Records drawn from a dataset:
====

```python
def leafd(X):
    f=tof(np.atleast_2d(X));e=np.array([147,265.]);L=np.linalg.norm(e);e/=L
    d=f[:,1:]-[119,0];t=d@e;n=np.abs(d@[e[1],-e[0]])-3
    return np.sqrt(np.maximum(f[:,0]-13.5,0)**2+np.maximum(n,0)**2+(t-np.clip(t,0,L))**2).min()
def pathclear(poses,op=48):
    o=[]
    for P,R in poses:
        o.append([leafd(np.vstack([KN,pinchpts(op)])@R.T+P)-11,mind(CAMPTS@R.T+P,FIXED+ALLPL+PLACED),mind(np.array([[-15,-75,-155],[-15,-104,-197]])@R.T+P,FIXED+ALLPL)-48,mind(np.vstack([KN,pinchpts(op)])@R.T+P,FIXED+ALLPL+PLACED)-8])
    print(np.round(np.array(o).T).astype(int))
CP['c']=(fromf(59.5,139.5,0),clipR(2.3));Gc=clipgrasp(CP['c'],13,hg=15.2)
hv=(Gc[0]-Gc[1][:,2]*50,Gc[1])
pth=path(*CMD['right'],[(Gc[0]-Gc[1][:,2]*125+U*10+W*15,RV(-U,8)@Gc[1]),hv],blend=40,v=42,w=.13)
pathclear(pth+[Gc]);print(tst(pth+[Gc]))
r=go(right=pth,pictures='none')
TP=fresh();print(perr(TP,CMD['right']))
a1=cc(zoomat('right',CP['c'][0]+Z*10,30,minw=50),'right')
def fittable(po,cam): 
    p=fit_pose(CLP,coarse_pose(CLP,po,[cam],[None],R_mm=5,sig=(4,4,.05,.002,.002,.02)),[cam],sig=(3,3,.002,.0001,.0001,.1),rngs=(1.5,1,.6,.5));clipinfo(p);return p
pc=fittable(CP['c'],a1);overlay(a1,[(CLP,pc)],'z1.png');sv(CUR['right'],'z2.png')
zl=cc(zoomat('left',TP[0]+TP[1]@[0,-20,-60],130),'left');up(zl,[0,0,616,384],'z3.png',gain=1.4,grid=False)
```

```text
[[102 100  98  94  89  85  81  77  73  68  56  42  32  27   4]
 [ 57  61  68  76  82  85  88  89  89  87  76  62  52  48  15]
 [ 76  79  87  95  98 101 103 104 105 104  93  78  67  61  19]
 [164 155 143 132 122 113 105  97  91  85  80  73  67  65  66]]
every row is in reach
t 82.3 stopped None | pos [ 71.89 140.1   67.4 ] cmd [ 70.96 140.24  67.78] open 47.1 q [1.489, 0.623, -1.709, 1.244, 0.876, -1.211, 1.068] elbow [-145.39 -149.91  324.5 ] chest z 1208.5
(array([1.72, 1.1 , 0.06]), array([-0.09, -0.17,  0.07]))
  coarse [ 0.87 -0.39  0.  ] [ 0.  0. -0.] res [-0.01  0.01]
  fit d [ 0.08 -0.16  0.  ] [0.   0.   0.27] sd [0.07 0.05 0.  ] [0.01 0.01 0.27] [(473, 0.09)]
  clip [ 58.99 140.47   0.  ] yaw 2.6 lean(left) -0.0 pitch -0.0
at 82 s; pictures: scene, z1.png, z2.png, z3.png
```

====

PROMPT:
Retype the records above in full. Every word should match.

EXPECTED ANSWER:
```python
def leafd(X):
    f=tof(np.atleast_2d(X));e=np.array([147,265.]);L=np.linalg.norm(e);e/=L
    d=f[:,1:]-[119,0];t=d@e;n=np.abs(d@[e[1],-e[0]])-3
    return np.sqrt(np.maximum(f[:,0]-13.5,0)**2+np.maximum(n,0)**2+(t-np.clip(t,0,L))**2).min()
def pathclear(poses,op=48):
    o=[]
    for P,R in poses:
        o.append([leafd(np.vstack([KN,pinchpts(op)])@R.T+P)-11,mind(CAMPTS@R.T+P,FIXED+ALLPL+PLACED),mind(np.array([[-15,-75,-155],[-15,-104,-197]])@R.T+P,FIXED+ALLPL)-48,mind(np.vstack([KN,pinchpts(op)])@R.T+P,FIXED+ALLPL+PLACED)-8])
    print(np.round(np.array(o).T).astype(int))
CP['c']=(fromf(59.5,139.5,0),clipR(2.3));Gc=clipgrasp(CP['c'],13,hg=15.2)
hv=(Gc[0]-Gc[1][:,2]*50,Gc[1])
pth=path(*CMD['right'],[(Gc[0]-Gc[1][:,2]*125+U*10+W*15,RV(-U,8)@Gc[1]),hv],blend=40,v=42,w=.13)
pathclear(pth+[Gc]);print(tst(pth+[Gc]))
r=go(right=pth,pictures='none')
TP=fresh();print(perr(TP,CMD['right']))
a1=cc(zoomat('right',CP['c'][0]+Z*10,30,minw=50),'right')
def fittable(po,cam): 
    p=fit_pose(CLP,coarse_pose(CLP,po,[cam],[None],R_mm=5,sig=(4,4,.05,.002,.002,.02)),[cam],sig=(3,3,.002,.0001,.0001,.1),rngs=(1.5,1,.6,.5));clipinfo(p);return p
pc=fittable(CP['c'],a1);overlay(a1,[(CLP,pc)],'z1.png');sv(CUR['right'],'z2.png')
zl=cc(zoomat('left',TP[0]+TP[1]@[0,-20,-60],130),'left');up(zl,[0,0,616,384],'z3.png',gain=1.4,grid=False)
```

```text
[[102 100  98  94  89  85  81  77  73  68  56  42  32  27   4]
 [ 57  61  68  76  82  85  88  89  89  87  76  62  52  48  15]
 [ 76  79  87  95  98 101 103 104 105 104  93  78  67  61  19]
 [164 155 143 132 122 113 105  97  91  85  80  73  67  65  66]]
every row is in reach
t 82.3 stopped None | pos [ 71.89 140.1   67.4 ] cmd [ 70.96 140.24  67.78] open 47.1 q [1.489, 0.623, -1.709, 1.244, 0.876, -1.211, 1.068] elbow [-145.39 -149.91  324.5 ] chest z 1208.5
(array([1.72, 1.1 , 0.06]), array([-0.09, -0.17,  0.07]))
  coarse [ 0.87 -0.39  0.  ] [ 0.  0. -0.] res [-0.01  0.01]
  fit d [ 0.08 -0.16  0.  ] [0.   0.   0.27] sd [0.07 0.05 0.  ] [0.01 0.01 0.27] [(473, 0.09)]
  clip [ 58.99 140.47   0.  ] yaw 2.6 lean(left) -0.0 pitch -0.0
at 82 s; pictures: scene, z1.png, z2.png, z3.png
```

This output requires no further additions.